(Recuperamos este texto de Rafa de Junio de 2013)
La crisis que ahora estamos sufriendo no es sólo la versión más pura y coherente del capitalismo. La crisis -mejor sería llamarla asalto a mano armada– es la única versión posible del sistema más voraz creado por la especie humana para su autodestrucción, que se llama capitalismo. En este, la corrupción no es un apéndice casual propio de unos pocos miembros perversos del gobierno del P.P., sino que forma parte del metabolismo social del que aquel no es sino mero gestor.
Pero lo que, entre otras cosas, nos está ocurriendo es que este modo de canibalismo ha sorprendido a la ciudadanía mirando hacia otra parte, con el paso cambiado, pues desde hace décadas ya veníamos soportando mansamente los absurdos lenguajes de que la democracia liberal es el sistema menos malo de los posibles, o que las alternativas procedentes de Marx, era cosa de románticos, o que la educación universitaria tiene que estar orientada a servir a la sociedad (se entiende que a la sociedad empresarial), como proclaman los centuriones del llamado plan Bolonia. Y en este plan.
Por más que la indignación social ante el actual despojo sea haga más creciente, el hecho es que cuando la crisis se inició, miles de jóvenes ya estaban integrados en la mentalidad fraudulenta de la dinámica competitiva. Era la hora del regate corto, del enriquecimiento a golpe de especulación, del sálvese el que pueda, del vilipendio del poder mediático-liberal a las organizaciones sindicales, del pelotazo, de la patología de la normalidad… Recordemos el tirón que sólo hace pocos lustros tuvo Mario Conde como ejemplo de identificación con el ansiado éxito, o el llamado Super López, símbolo y modelo del triunfador en nuestras escuelas de ingeniería o facultades de Economía, donde se siguen fielmente los programas económicos del liberalismo que consideran la globalización capitalista tan natural como la luz del sol.
Tuvieron que ser -qué curioso- dos jóvenes nonagenarios recientemente fallecidos los que comenzaran a hacer despertar de su letargo a tanto joven prematuramente viejo, y a tanto viejo plegado a lo más viejo. Estoy hablando de un modo de concebir, percibir y vivir la realidad de modo fraudulento, engañoso, falaz; eso que en mis libros he llamado patología de la normalidad, y que el recientemente resucitado Karl Marx bautizó como falsa conciencia, y ahora, Pensamiento Único.

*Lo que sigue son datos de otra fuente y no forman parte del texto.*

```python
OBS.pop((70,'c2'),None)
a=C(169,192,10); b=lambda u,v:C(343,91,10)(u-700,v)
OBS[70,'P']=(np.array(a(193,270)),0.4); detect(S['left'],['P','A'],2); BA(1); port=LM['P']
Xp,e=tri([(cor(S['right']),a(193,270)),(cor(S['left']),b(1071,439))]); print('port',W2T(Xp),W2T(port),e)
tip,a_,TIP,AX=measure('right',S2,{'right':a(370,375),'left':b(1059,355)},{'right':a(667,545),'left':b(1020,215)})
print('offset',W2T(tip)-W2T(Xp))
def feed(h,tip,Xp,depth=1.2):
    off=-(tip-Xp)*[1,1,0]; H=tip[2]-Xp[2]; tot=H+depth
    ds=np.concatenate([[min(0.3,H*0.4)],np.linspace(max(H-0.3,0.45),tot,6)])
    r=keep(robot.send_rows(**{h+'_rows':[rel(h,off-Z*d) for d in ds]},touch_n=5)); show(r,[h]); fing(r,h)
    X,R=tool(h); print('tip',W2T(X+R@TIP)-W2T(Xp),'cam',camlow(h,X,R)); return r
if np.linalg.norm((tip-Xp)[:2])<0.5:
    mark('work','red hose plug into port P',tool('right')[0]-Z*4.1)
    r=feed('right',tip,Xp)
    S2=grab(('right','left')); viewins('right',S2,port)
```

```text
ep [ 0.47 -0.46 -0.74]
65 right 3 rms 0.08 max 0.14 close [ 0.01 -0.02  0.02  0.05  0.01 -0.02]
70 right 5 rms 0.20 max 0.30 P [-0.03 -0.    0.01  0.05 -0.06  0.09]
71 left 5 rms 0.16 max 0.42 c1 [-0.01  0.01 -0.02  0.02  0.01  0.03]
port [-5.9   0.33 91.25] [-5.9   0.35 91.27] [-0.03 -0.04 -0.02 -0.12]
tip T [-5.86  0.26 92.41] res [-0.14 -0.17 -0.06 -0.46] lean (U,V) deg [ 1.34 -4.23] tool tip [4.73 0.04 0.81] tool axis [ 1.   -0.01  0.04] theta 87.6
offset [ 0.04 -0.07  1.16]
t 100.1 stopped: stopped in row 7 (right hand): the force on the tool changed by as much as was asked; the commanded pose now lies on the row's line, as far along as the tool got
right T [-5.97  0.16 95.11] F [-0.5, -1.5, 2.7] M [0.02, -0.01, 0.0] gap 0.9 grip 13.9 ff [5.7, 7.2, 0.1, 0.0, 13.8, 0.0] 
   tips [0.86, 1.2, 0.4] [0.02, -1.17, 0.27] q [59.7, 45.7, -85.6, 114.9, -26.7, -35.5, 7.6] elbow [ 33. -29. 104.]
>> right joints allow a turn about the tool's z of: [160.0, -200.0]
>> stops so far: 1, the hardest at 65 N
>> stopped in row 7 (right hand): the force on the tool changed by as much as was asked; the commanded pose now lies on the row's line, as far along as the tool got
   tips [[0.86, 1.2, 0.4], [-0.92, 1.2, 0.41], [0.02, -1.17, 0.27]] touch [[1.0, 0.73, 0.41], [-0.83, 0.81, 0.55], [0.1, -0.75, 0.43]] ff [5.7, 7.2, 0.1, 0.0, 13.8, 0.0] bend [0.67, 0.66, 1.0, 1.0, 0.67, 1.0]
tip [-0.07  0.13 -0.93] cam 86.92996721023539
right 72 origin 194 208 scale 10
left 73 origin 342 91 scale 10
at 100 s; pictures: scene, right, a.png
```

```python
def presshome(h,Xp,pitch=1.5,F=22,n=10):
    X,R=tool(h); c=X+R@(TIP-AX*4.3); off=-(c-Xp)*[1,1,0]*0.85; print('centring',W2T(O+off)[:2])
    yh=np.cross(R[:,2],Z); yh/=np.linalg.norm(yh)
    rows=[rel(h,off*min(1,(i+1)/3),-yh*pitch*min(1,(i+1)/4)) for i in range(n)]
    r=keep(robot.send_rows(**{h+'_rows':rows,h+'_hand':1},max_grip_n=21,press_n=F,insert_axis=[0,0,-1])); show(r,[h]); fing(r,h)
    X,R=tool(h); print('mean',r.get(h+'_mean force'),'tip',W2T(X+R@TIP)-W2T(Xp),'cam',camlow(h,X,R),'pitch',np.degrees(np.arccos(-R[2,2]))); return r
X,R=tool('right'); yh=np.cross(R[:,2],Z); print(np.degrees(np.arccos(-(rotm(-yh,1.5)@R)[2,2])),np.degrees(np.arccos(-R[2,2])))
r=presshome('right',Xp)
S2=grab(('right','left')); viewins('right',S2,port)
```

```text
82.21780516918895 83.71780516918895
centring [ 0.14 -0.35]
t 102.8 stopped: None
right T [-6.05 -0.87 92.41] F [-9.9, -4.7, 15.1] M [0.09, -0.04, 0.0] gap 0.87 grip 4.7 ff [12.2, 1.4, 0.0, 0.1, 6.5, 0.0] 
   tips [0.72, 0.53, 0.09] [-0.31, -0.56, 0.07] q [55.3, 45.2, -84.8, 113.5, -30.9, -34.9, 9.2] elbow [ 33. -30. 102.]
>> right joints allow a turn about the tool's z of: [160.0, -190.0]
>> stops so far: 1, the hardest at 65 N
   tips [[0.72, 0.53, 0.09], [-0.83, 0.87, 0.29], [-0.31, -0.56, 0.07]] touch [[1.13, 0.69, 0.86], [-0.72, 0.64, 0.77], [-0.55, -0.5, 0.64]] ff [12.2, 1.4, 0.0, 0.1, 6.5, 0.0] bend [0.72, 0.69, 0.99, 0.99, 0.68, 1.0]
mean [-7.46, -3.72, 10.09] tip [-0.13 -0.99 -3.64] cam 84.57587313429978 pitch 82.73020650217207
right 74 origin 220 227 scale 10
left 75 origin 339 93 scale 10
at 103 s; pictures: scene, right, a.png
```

Parto de un hecho: la conducta corrupta es derivada e inherente al fundamentalismo de la religión capitalista, y es impensable salir de este dogma envilecido sin una revolución radical de nuestra conciencia. Me refiero a un cambio, a una transformación que, incluyendo dimensiones estructurales, añada la conciencia individual. No hay cambio sin cambiar-se ni transformación sin transformar-se . Y eso la llamada izquierda aún no lo acaba de aprender, es su asignatura pendiente. Pero, ¿en qué debe cambiar hoy el ser humano si no quiere verse abocado a la extinción?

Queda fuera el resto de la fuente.